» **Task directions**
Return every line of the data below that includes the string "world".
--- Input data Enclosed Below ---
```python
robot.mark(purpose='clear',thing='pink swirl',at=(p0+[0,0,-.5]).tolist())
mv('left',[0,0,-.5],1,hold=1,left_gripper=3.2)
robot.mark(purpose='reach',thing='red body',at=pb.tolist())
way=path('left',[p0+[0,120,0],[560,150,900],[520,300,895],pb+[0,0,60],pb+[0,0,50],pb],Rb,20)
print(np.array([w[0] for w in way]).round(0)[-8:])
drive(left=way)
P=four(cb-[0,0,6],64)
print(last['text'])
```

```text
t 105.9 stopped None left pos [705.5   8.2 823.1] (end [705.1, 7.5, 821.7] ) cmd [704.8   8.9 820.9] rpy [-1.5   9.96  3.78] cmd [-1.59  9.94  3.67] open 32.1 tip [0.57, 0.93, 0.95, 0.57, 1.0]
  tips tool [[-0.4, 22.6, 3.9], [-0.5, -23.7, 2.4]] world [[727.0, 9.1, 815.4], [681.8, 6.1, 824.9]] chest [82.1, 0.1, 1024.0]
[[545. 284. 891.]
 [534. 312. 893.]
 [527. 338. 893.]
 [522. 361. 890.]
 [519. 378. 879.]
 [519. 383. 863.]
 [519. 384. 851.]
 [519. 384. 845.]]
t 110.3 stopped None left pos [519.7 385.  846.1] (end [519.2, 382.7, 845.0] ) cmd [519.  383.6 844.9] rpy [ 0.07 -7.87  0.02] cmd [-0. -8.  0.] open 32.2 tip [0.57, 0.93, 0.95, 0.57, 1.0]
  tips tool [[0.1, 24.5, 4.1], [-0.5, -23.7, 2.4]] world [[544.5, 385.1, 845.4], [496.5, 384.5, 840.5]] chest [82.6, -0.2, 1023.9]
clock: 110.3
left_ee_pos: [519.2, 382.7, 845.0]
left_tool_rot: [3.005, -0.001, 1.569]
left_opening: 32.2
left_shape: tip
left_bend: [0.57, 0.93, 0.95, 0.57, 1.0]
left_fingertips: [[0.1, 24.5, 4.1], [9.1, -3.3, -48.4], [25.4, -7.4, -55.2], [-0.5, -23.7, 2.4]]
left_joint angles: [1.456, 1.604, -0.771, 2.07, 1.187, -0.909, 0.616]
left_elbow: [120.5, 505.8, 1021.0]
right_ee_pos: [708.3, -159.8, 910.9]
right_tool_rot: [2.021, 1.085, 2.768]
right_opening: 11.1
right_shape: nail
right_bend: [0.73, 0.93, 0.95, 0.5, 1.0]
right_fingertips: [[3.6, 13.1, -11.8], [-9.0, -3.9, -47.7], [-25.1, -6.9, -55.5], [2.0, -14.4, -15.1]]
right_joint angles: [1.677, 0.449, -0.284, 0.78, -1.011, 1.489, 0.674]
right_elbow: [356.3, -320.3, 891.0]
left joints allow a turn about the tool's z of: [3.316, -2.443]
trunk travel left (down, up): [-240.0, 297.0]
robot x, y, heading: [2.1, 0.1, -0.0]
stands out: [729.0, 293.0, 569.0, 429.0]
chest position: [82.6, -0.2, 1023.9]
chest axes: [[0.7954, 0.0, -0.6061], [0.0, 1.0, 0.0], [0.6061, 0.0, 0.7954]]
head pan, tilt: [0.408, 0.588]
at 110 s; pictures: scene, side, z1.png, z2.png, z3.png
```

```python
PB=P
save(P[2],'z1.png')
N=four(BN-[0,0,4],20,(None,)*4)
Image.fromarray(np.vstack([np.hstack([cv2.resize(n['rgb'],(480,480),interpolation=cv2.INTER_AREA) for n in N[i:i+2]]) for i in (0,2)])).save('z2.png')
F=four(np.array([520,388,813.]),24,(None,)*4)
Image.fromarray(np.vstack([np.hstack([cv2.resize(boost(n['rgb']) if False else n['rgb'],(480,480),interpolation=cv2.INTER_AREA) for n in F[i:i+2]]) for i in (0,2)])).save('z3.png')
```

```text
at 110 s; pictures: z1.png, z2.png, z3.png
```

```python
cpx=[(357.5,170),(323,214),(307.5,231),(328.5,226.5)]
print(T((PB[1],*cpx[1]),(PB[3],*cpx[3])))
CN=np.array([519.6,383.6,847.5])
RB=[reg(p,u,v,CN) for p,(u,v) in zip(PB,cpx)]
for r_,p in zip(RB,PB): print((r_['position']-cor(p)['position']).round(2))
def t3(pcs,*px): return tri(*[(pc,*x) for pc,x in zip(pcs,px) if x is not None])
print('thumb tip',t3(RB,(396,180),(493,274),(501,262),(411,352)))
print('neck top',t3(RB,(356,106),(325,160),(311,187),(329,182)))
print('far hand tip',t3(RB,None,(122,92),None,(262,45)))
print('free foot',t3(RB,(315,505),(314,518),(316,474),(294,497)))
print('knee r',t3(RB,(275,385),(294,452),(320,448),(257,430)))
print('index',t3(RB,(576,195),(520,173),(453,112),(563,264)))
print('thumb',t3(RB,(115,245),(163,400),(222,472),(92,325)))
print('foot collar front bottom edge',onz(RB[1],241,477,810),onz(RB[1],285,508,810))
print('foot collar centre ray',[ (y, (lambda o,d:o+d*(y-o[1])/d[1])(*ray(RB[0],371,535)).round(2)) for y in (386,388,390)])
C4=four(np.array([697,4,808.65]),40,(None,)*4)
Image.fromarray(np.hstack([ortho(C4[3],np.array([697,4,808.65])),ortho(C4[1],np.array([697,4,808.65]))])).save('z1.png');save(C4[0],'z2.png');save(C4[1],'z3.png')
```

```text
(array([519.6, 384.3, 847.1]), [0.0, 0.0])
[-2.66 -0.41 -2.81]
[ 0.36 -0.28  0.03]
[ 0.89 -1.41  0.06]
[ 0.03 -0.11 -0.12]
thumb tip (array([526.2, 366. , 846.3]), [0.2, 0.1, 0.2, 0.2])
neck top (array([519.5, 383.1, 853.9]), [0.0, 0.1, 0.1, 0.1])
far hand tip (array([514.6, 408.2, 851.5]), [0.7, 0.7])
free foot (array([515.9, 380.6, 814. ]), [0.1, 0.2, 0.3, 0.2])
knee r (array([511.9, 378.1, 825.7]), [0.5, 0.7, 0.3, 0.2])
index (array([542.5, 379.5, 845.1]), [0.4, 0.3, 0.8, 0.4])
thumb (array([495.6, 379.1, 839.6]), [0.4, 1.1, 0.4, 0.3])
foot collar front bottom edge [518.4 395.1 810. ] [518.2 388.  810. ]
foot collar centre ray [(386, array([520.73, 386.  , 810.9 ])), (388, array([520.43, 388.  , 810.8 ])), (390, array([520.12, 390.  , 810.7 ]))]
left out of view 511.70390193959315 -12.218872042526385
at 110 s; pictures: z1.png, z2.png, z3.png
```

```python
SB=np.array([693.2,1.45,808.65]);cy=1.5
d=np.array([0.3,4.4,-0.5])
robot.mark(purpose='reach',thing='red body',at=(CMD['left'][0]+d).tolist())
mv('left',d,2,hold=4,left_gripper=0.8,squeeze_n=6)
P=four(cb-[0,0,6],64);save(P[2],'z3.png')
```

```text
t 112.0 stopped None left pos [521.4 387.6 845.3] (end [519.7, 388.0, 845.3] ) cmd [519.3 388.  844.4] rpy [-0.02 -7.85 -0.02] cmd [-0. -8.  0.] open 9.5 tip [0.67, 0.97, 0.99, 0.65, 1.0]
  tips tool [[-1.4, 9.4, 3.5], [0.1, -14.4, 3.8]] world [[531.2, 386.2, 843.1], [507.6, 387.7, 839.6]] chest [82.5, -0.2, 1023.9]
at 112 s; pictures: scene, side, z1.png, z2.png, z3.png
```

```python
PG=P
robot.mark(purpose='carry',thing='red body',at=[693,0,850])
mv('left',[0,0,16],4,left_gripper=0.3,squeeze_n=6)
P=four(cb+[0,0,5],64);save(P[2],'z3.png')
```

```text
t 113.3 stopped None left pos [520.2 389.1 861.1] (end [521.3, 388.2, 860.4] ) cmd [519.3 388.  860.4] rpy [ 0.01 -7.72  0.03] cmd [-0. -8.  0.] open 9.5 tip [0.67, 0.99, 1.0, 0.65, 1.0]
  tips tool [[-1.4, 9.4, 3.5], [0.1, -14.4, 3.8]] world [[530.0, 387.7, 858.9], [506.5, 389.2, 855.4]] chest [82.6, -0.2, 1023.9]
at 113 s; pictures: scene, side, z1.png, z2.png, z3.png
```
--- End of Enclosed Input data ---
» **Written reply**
  tips tool [[-0.4, 22.6, 3.9], [-0.5, -23.7, 2.4]] world [[727.0, 9.1, 815.4], [681.8, 6.1, 824.9]] chest [82.1, 0.1, 1024.0]
  tips tool [[0.1, 24.5, 4.1], [-0.5, -23.7, 2.4]] world [[544.5, 385.1, 845.4], [496.5, 384.5, 840.5]] chest [82.6, -0.2, 1023.9]
  tips tool [[-1.4, 9.4, 3.5], [0.1, -14.4, 3.8]] world [[531.2, 386.2, 843.1], [507.6, 387.7, 839.6]] chest [82.5, -0.2, 1023.9]
  tips tool [[-1.4, 9.4, 3.5], [0.1, -14.4, 3.8]] world [[530.0, 387.7, 858.9], [506.5, 389.2, 855.4]] chest [82.6, -0.2, 1023.9]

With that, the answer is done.